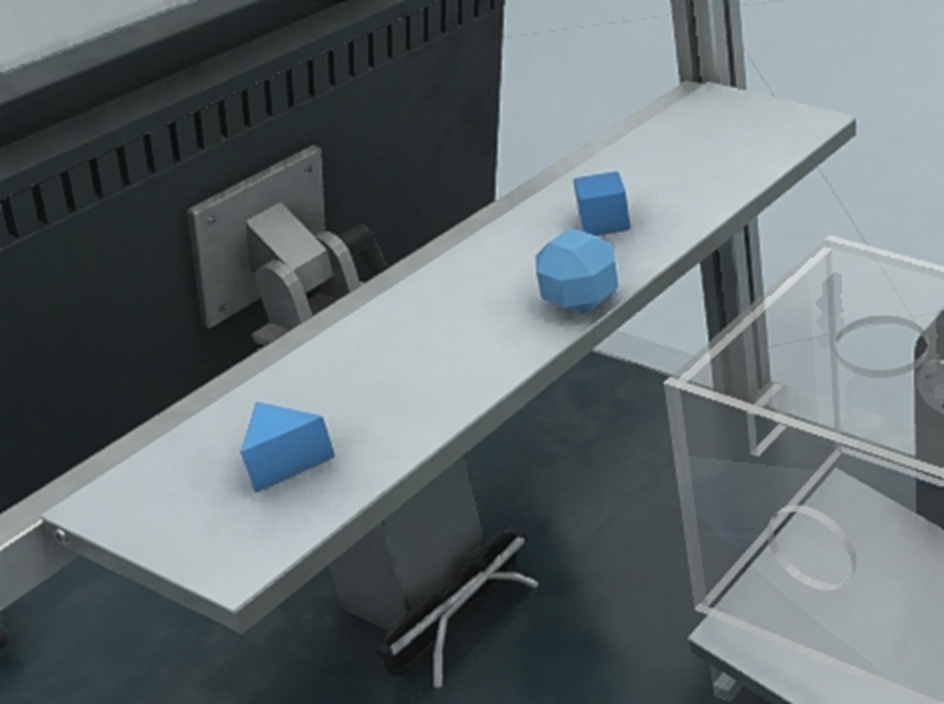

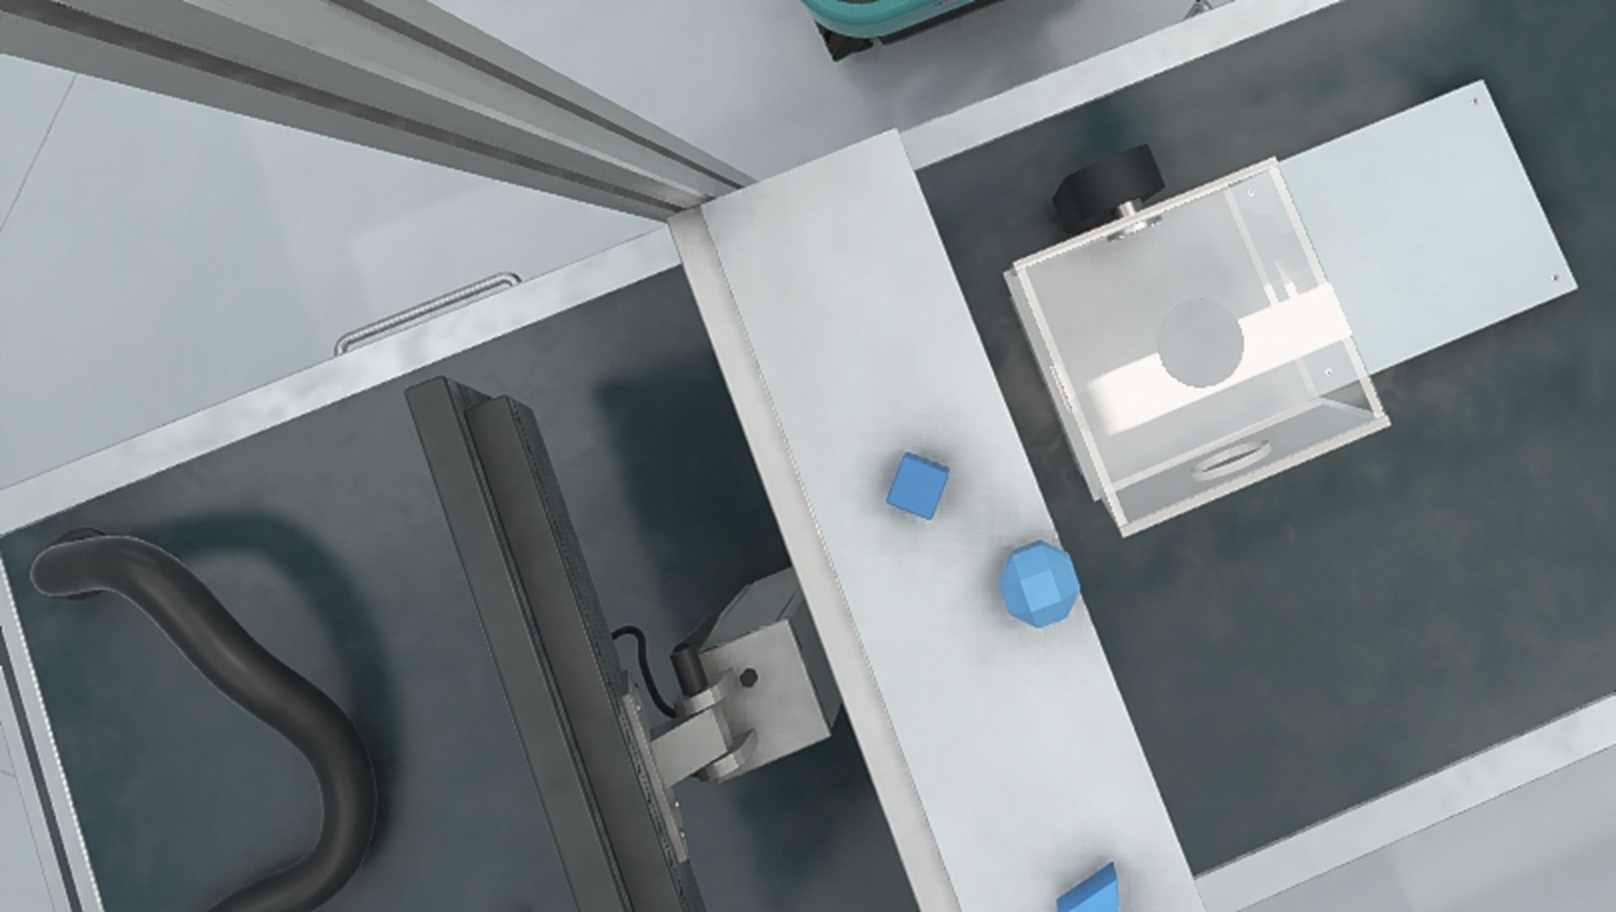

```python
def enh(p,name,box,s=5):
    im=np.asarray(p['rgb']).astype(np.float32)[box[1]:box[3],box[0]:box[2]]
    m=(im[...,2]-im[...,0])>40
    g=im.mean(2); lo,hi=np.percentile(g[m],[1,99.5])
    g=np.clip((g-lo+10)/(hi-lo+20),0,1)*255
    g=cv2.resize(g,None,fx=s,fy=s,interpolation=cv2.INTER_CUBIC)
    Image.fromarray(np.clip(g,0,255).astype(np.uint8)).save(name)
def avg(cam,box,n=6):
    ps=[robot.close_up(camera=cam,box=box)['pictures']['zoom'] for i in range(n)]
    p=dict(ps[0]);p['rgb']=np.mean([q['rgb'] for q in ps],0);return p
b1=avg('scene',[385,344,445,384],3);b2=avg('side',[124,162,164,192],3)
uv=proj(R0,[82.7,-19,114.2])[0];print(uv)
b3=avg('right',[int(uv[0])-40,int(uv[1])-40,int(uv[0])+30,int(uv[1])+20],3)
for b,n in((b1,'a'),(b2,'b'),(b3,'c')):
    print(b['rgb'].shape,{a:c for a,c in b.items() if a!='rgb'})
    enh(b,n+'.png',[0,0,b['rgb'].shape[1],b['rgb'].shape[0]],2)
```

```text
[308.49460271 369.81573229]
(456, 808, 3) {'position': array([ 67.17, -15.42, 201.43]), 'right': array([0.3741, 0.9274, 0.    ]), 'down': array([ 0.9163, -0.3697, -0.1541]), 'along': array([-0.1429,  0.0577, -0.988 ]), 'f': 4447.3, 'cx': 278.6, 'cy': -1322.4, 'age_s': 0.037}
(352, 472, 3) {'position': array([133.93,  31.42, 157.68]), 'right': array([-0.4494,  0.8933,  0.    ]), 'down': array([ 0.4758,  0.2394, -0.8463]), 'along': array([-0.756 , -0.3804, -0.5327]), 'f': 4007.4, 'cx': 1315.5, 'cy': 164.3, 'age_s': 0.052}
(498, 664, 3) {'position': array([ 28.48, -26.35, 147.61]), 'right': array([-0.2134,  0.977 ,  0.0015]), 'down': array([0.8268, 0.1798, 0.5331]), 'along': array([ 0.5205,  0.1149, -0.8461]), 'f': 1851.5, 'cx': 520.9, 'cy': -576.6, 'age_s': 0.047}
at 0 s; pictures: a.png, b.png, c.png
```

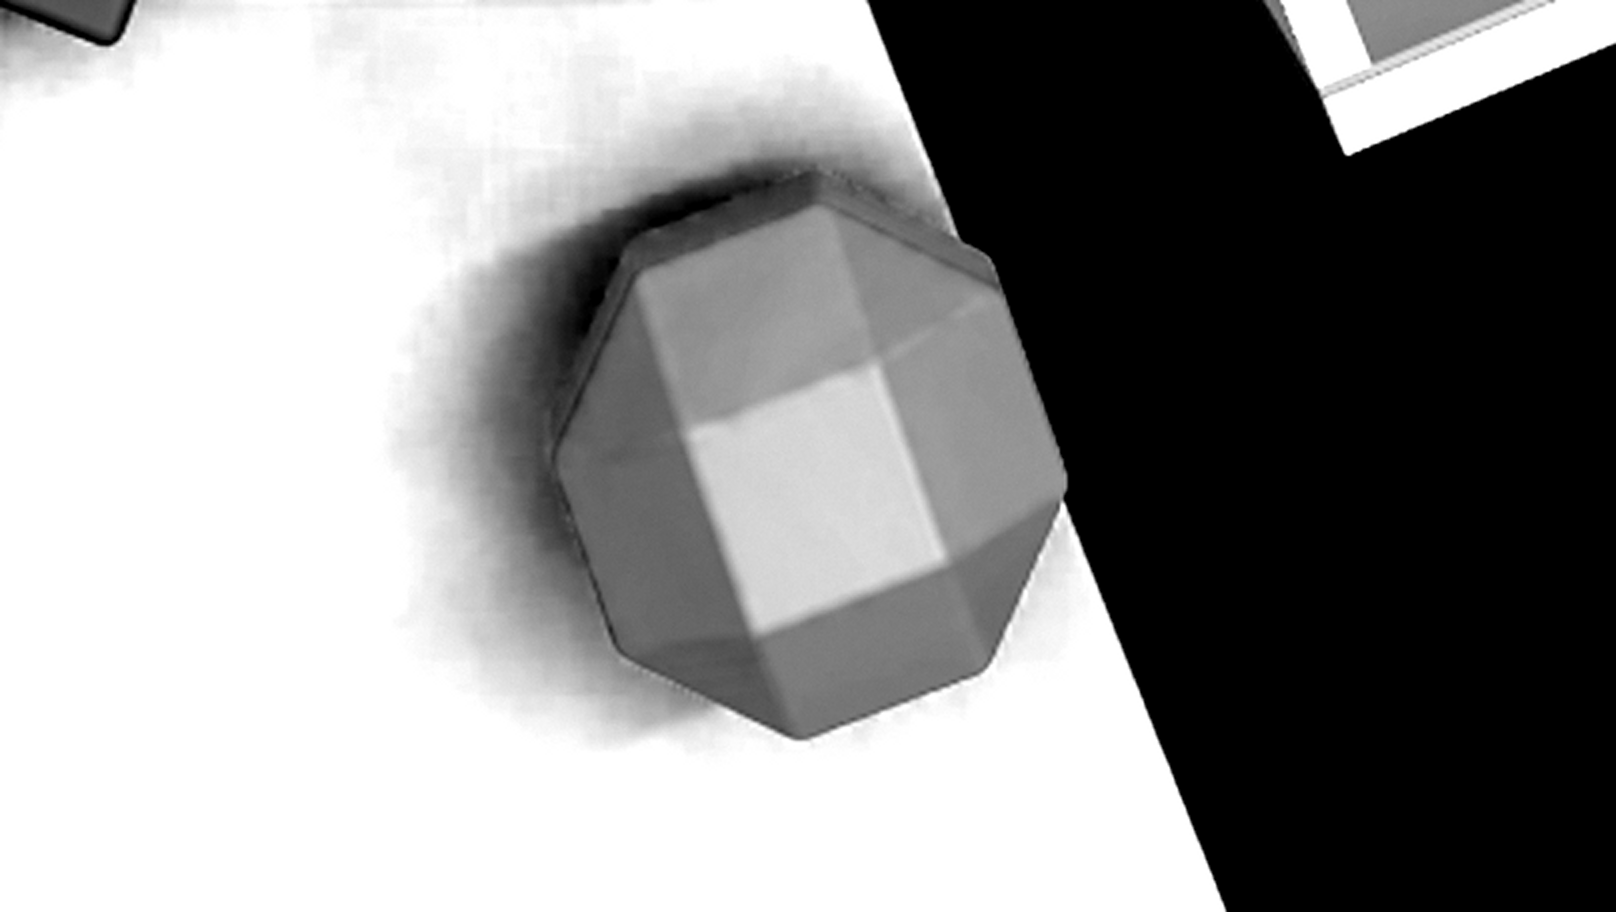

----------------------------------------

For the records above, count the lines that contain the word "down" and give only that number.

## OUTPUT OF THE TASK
3